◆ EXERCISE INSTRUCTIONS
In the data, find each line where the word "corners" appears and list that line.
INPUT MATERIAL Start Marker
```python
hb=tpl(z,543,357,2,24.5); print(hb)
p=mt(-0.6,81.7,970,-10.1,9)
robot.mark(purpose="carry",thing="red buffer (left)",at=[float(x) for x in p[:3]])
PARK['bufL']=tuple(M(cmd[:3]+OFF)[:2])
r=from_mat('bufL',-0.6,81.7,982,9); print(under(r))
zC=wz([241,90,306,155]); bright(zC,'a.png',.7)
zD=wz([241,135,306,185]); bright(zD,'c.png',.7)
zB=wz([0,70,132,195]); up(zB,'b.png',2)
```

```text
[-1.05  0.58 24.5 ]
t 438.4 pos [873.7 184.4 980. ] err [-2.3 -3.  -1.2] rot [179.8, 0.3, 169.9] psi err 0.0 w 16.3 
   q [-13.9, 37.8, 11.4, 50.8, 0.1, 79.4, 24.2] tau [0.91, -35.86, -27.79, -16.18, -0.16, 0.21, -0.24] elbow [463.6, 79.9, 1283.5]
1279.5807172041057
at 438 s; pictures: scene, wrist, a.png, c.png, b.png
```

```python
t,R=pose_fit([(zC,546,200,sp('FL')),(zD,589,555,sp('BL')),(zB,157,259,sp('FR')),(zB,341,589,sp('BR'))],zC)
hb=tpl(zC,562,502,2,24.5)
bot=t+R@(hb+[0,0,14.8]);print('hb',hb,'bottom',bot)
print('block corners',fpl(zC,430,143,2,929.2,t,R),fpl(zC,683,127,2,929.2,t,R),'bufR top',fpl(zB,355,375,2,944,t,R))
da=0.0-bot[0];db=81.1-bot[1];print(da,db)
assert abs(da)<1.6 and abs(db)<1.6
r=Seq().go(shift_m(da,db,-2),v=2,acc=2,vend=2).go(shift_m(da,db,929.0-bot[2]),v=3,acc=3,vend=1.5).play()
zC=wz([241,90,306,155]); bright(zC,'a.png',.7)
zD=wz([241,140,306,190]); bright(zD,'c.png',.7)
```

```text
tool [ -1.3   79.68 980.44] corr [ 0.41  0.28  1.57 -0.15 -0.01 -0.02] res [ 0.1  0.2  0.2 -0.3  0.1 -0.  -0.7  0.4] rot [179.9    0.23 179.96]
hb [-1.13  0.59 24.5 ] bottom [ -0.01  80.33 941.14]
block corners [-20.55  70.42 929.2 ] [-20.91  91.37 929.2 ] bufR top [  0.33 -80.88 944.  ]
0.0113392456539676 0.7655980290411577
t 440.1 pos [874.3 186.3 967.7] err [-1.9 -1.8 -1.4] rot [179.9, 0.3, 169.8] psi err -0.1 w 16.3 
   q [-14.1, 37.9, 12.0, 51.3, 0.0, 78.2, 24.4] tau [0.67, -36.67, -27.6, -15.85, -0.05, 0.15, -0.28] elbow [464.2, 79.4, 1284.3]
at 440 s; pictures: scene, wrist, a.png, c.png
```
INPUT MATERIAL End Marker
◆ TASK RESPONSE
print('block corners',fpl(zC,430,143,2,929.2,t,R),fpl(zC,683,127,2,929.2,t,R),'bufR top',fpl(zB,355,375,2,944,t,R))
block corners [-20.55  70.42 929.2 ] [-20.91  91.37 929.2 ] bufR top [  0.33 -80.88 944.  ]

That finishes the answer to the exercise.